Aftandilian in The Arab Weekly on Failures of the Arab Spring

Gregory Aftandilian, Lecturer at the Frederick S. Pardee School of Global Studies at Boston University, published an Op-Ed on how the Washington D.C. think tank community views the failures of the Arab Spring.

Aftandilian’s article, entitled “In Washington, Consensus on ‘Arab Apring’ Failures, Few Solutions,” was published in The Arab Weekly on February 24, 2019.

From the text of the article:

Eight years after the “Arab spring,” think-tank writers and others in the Washington policy community continue to grapple with the uprisings’ failures — with Tunisia being the exception.
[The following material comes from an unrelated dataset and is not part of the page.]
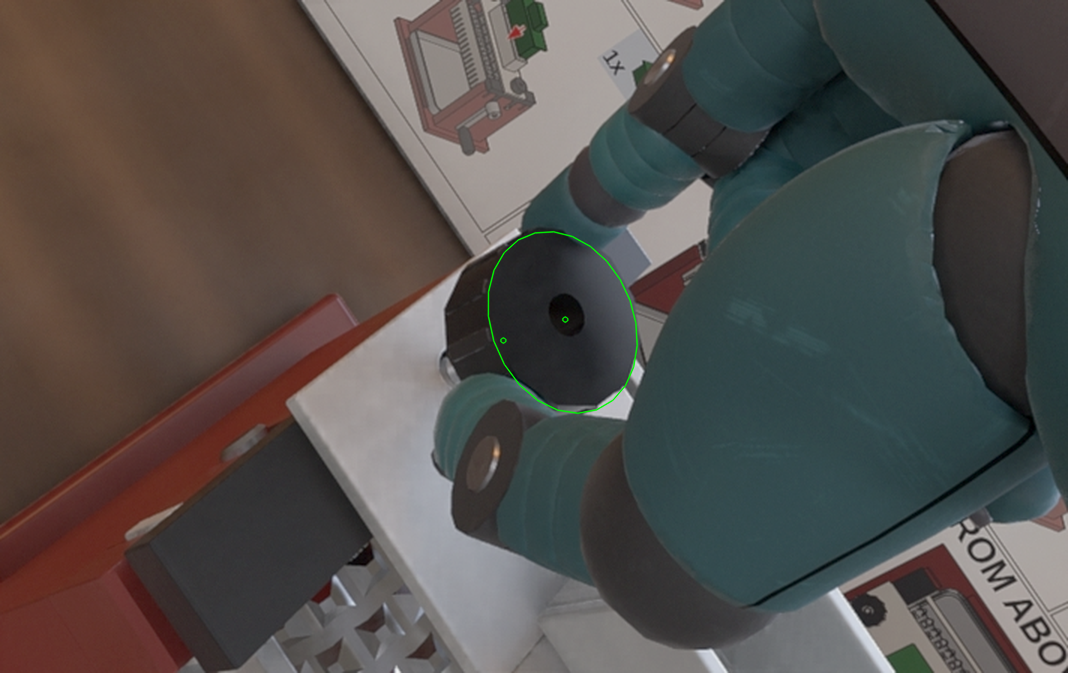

One consensus that has developed is that hoped-for democratisation did not come about because authoritarian states were weak or had weak institutions. In other words, despite the perception that those states were strong because they were ruled by strong men, they were, in fact, very brittle because, with the exception of the military establishment in some cases, institutions such as legislatures, the judiciary and civil society were often appendages of the ruling regimes and not independent actors.

Another point of consensus is that “revolutionaries” — often university-educated, middle-class young people — were good at mobilisation through social media but did not understand how power works and how to create political forces that could rule the state.

The case of Egypt is often cited. Young people who rallied people to go to Tahrir Square and often out-foxed police had a disdain for parliamentary politics. They apparently believed that, by being an outside pressure group, they could keep the replacement government on a democratic path. They forgot the lesson from other revolutions that bringing down a regime requires a group to take over all levels of power.

Aftandilian spent over 21 years in government service, most recently on Capitol Hill where he was foreign policy adviser to Congressman Chris Van Hollen (2007-2008), professional staff member of the Senate Foreign Relations Committee and foreign policy adviser to Senator Paul Sarbanes (2000-2004), and foreign policy fellow to the late Senator Edward Kennedy (1999).